La plupart des autres titres se contentent de chercher un gagnant et de renvoyer dos à dos les deux personnages sans vraiment s'engager ni dans la dénonciation ni dans l'approbation, se contentant de discréditer ou accréditer quelques unes de leurs citations et se rangeant plus ou moins explicitement aux côtés de l'un ou l'autre. 

Dans Marianne on n'hésite pas à écrire que "la soirée n'a pas été avare en enseignements, épisodiquement interrompus par quelques inutiles séquences de fact-checking." Inutile non plus de compter sur Marianne pour tenter de comprendre ce que Mélenchon veut dire par créolisation :  En revanche, si les projets de Zemmour sont éminemment critiquables, ils sont plus clairs que les démonstrations de l'Insoumis sur la « créolisation », concept introduit pour la campagne présidentielle dont on peine toujours à cerner les implication. Quant à la conclusion elle est clairement partisane : Outre son image dégradée, Jean-Luc Mélenchon traîne également deux boulets à ses pieds : son opposition bornée au nucléaire, ainsi que la défense d'une « créolisation » nébuleuse et présentée comme inéluctable.

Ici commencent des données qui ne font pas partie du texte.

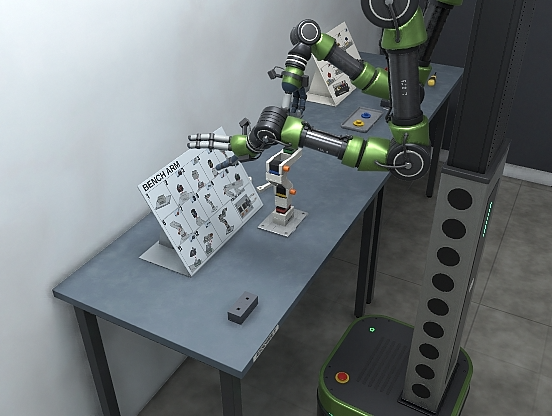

Mieux vaut, pour comprendre ce concept de créolisation, lire Le Monde qui présente clairement et honnêtement les deux protagonistes comme le candidat de La France insoumise et le polémiste d’extrême droite. : M. Mélenchon a vanté « la créolisation de la France ». Pour lui, « nous sommes le pays qui pratique depuis le plus longtemps une forme de créolisation assumée, c’est-à-dire la création d’une culture commune de gens qui se trouvent au même endroit »

Si ce débat était sans grande surprise, son traitement médiatique nous donne une idée de ce qui pourrait nous attendre dans les mois à venir : une indifférence quasi-totale au respect des personnes, une tolérance 10 000 à la vision cauchemardesque de la France que marteau-pilonne une caricature de journaliste égocentré, la tête branlante, en boucle sur ses obsessions, agressif par ses incapacités à modifier sa vision du réel, et à qui l'on ne barre la route que très mollement.